在一元吸附体系中,NCS在强酸性(pH=2~3)条件下仅有少部分的SMZ吸附量。这是由于质子化作用使其表面官能团的氢键和π-π相互作用被抑制,NCS只能依靠较弱的疏水作用和静电作用来吸附SMZ [37]。随着pH增大,NCS吸附量也迅速增大,并在pH为5时达到最大吸附量39.55 mg·g−1。此时,溶液中SMZ0和SMZ−的比例相应增大,静电作用、氢键包括阴离子辅助氢键作用的协同效果最强。随后pH升到11时,逐渐增多的氢氧根离子使NCS表面的官能团逐渐去质子化,而SMZ完全以SMZ−的形式存在。因此,静电斥力的增大和氢键作用的减弱导致吸附量降低[31]。在二元吸附体系中,Cu(Ⅱ)的存在会抑制NCS吸附SMZ,尤其在强酸溶液中的抑制程度更高。这主要归结于Cu(Ⅱ)和SMZ0对亲水性吸附位点的竞争关系。在较高pH时,氢键作用极大地促进对SMZ的吸附。然而,Cu(Ⅱ)对这些位点的亲和力更强,即配位络合作用强于氢键作用[18],这会减弱NCS对SMZ的吸附能力(图4(c))。
随着pH从2升至5,NCS在一元吸附体系中对Cu(Ⅱ)的吸附量显著提升。当pH由5增至6时,其吸附量增长逐渐变缓,并在pH为6时达到最大值4.27 mg·g−1。这是因为强酸性环境下大量的 H+会与 Cu(II)竞争 NCS表面基团的吸附位点。与此同时,其表面基团的质子化作用也会抑制NCS与 Cu(II)的配位络合作用。在二元吸附体系中,SMZ对Cu(Ⅱ)的吸附性能具有明显的促进作用,这是SMZ−静电屏蔽效应引起的结果[18,36] (图4(d)) 。

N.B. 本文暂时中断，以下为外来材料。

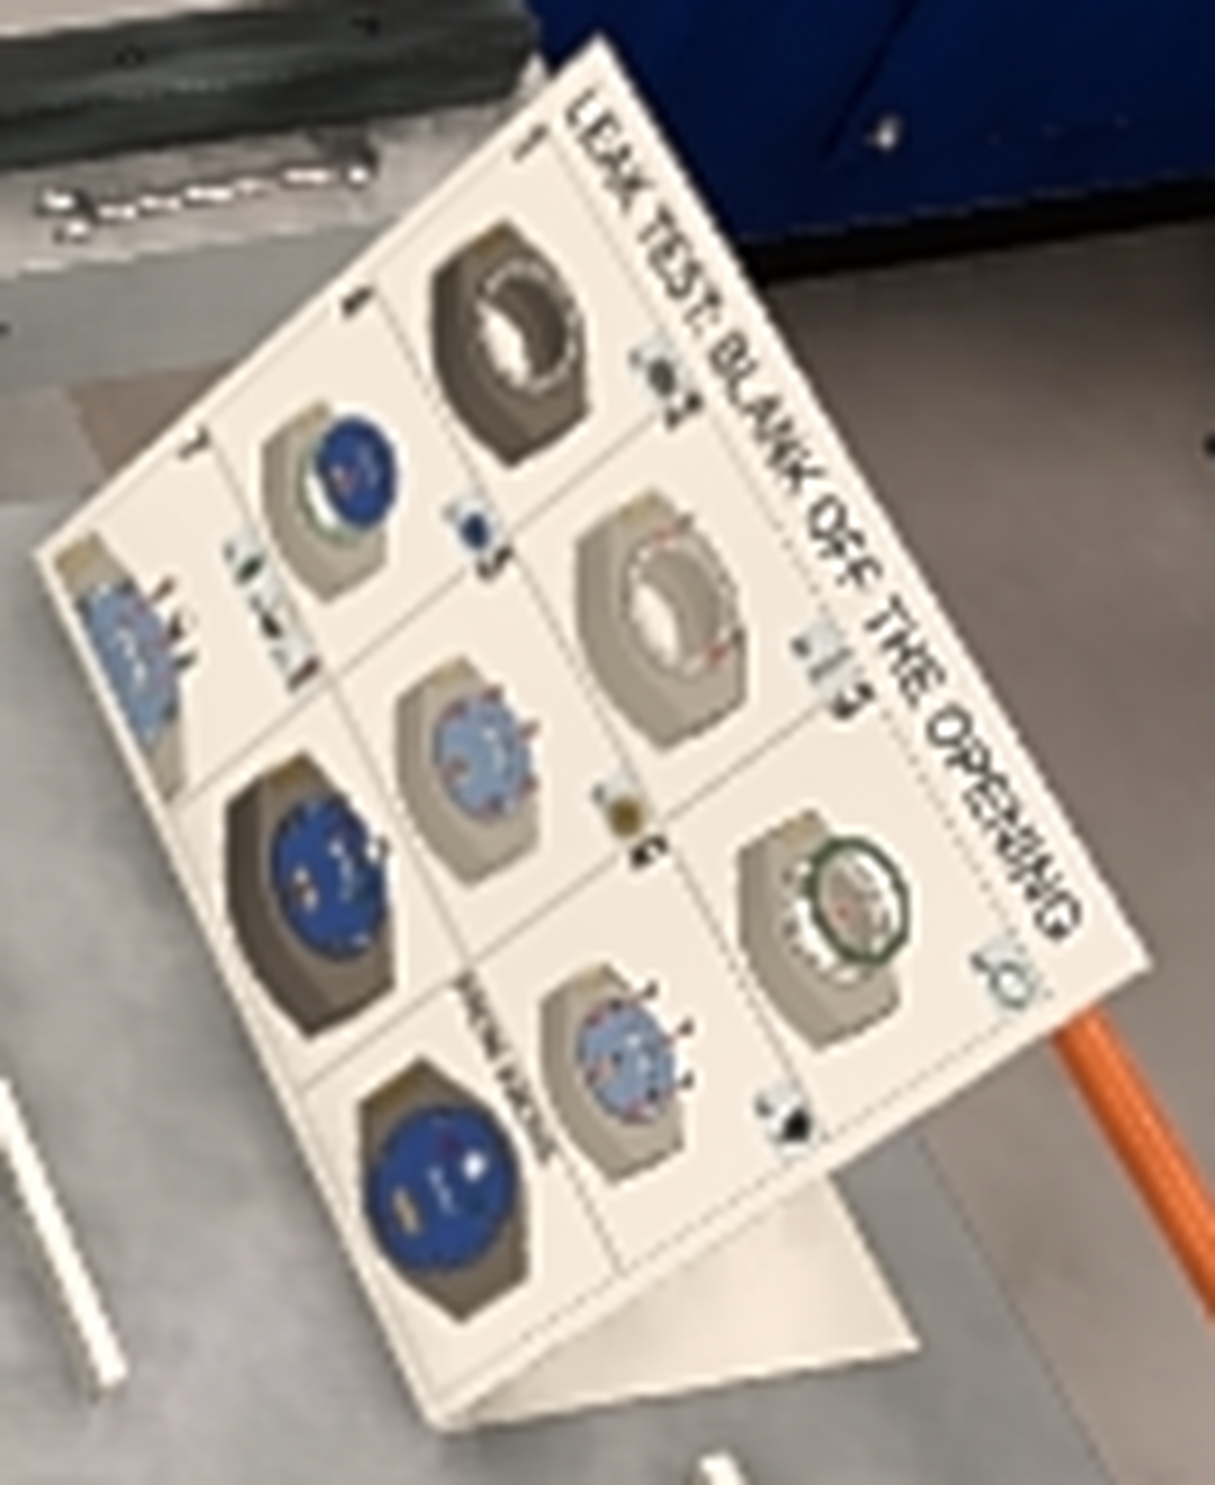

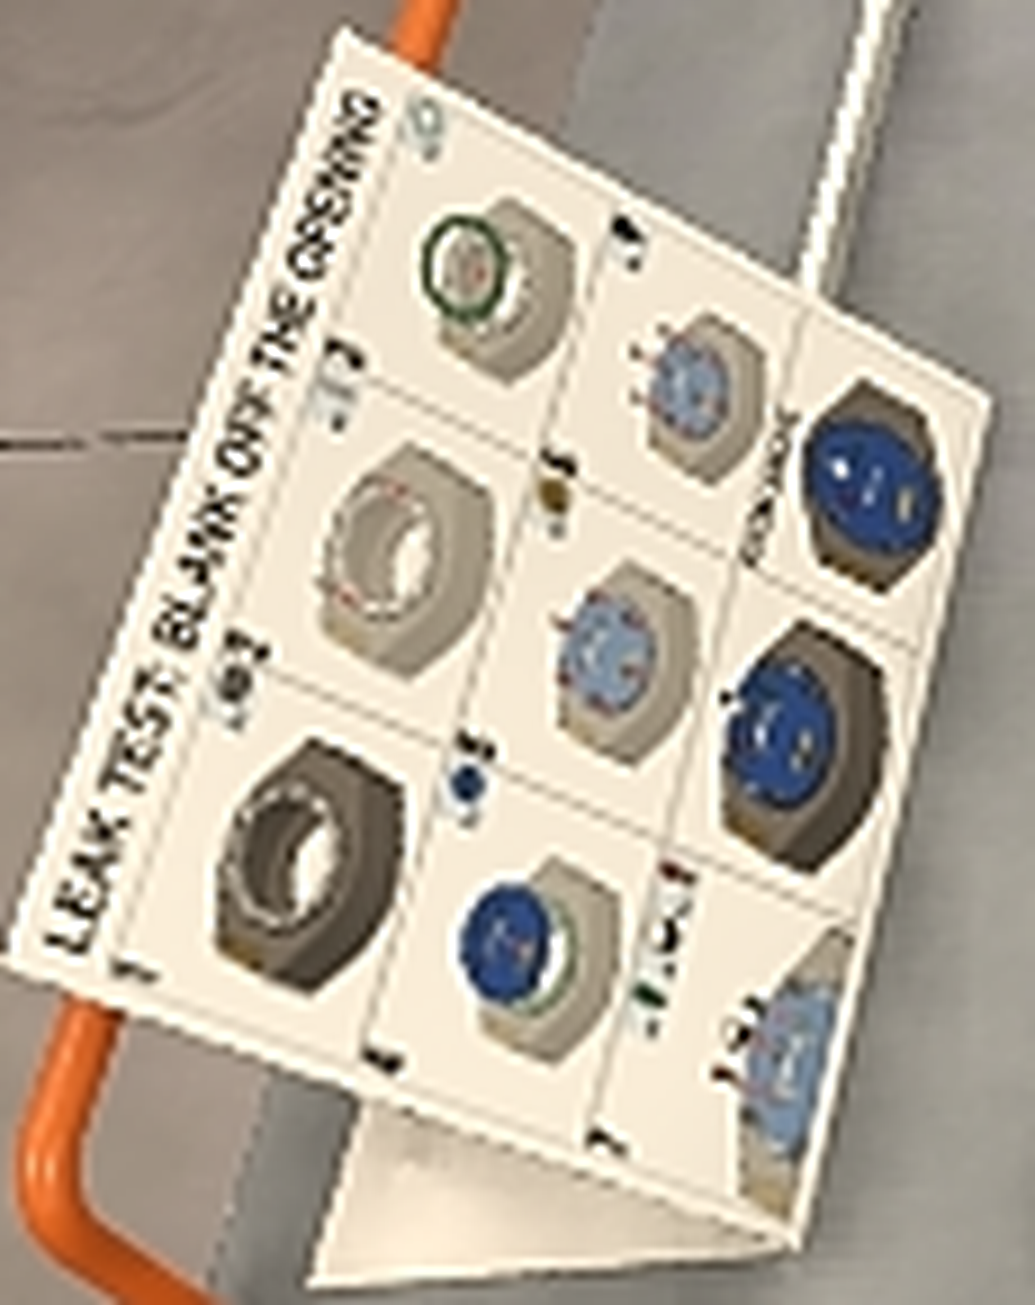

总的来看,NCS更倾向于吸附SMZ,进而在二元吸附体系中可促进对Cu(II)的吸附性能。相反,NCS吸附Cu(II)的能力较弱,故在二元吸附体系中Cu(II)会较小程度上抑制NCS对SMZ的吸附。这与XPS表征结果一致。在图4(c)和图4(d)中,对比空白样品,在初始pH小于5时,NCS吸附后的溶液平衡pH没有发生明显变化。而当初始pH为5时,平衡pH均有所升高,而单一吸附体系的平衡pH提高最大。这是因为在单一吸附体系中,NCS表面吸附位点可同步提供给Cu(II)和H+,他们之间的竞争吸附关系较弱;而SMZ−的存在则会吸附一部分的H+。在二元吸附体系中,平衡pH的变化相对较小,这可能与SMZ−络合作用有关。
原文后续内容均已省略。